Japan-South Korea dispute over the statue again


Relations between Japan and South Korea are not going well. The recent onset of this monogamy is due to the resurgence of some unresolved issues between the two countries. Japan’s tightening of export controls and South Korea’s accusation of accusing Tokyo in the WTO as a measure have further strained the relationship.

Earlier last year, South Korea’s Supreme Court ordered compensation to several Japanese companies for employing Korean people in forced labor during World War II. Japan refused to comply with the order. According to them, the agreement signed during the establishment of diplomatic relations between the two countries in 1975 has resolved all the issues of the past. Apart from this, Japan also paid compensation. But South Korea is reluctant to accept that argument.

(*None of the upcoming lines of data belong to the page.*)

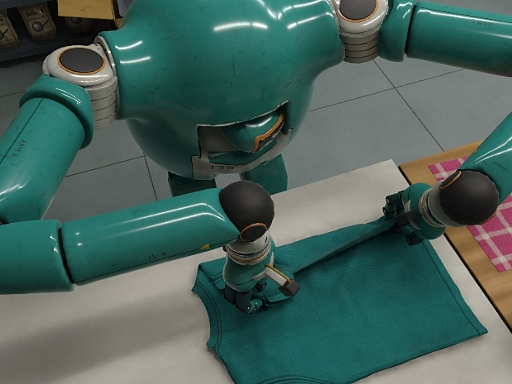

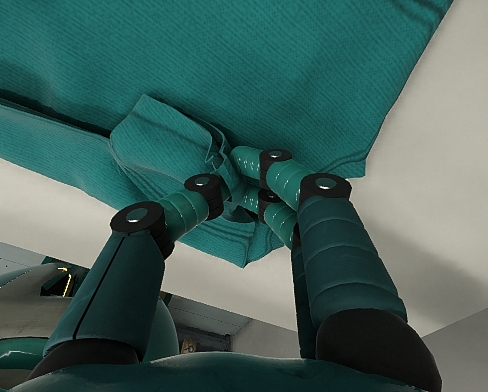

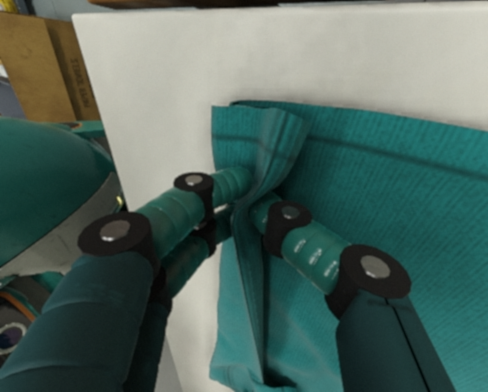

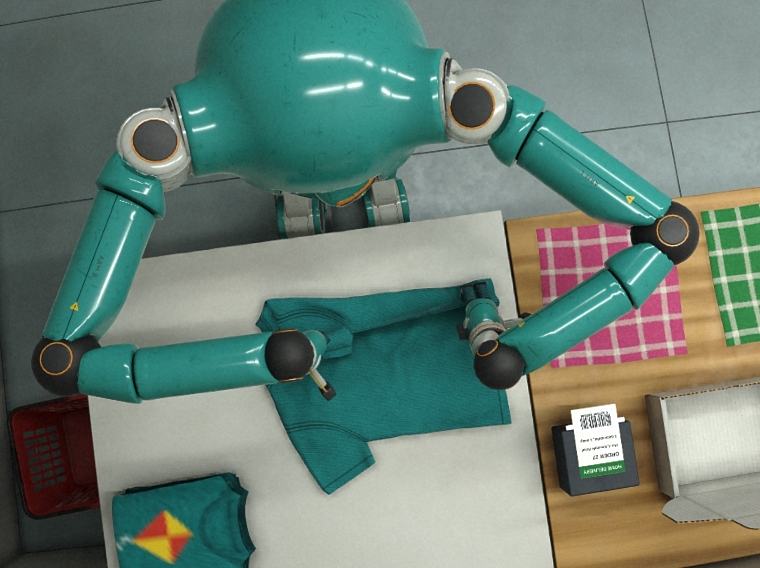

Another reason for the ongoing dispute between the two countries is the recruitment of Korean young women to provide compulsory sex services in the name of providing entertainment services to the war-torn Japanese royal army. Some of those women are still alive. They are commonly known as Comfort Women. South Korea alleges that Japan never apologized for its past misdeeds and did not compensate those women. Japan, on the other hand, says it has taken some steps with South Korea to resolve the issue, which demonstrates Japan’s willingness to resolve the issue. But South Korea doesn’t think so.

History is a very complex subject in international relations. From 1910 until the defeat of Japan in World War II, the Korean Peninsula was a Japanese colony. There is no doubt that Japan, as a colonial ruler, took a number of oppressive measures in Korea. However, in the post-war period, when both Japan and South Korea came under the same sphere of influence of the United States, those issues of the past were temporarily suppressed. Apart from this, South Korea has been under military rule for a long time and the military dictators have kept these complex issues hidden for their own benefit. However, after South Korea’s return to democracy in the late 1980s, many of these pressing issues resurfaced. In that context, new tensions arose between the two neighboring countries. The problem of sex slavery is the result of that continuity.

South Korean public opinion strongly opposes the Japanese position. And so there is no chance for any democratically elected government to take steps to solve the problem. The government here seems to be hostage to public opinion. The people of South Korea are so upset with Japan’s stance on the sex trade problem that a few years ago, a civic group erected a statue of a girl representing sex workers outside the Japanese embassy in Seoul, regularly carrying flowers.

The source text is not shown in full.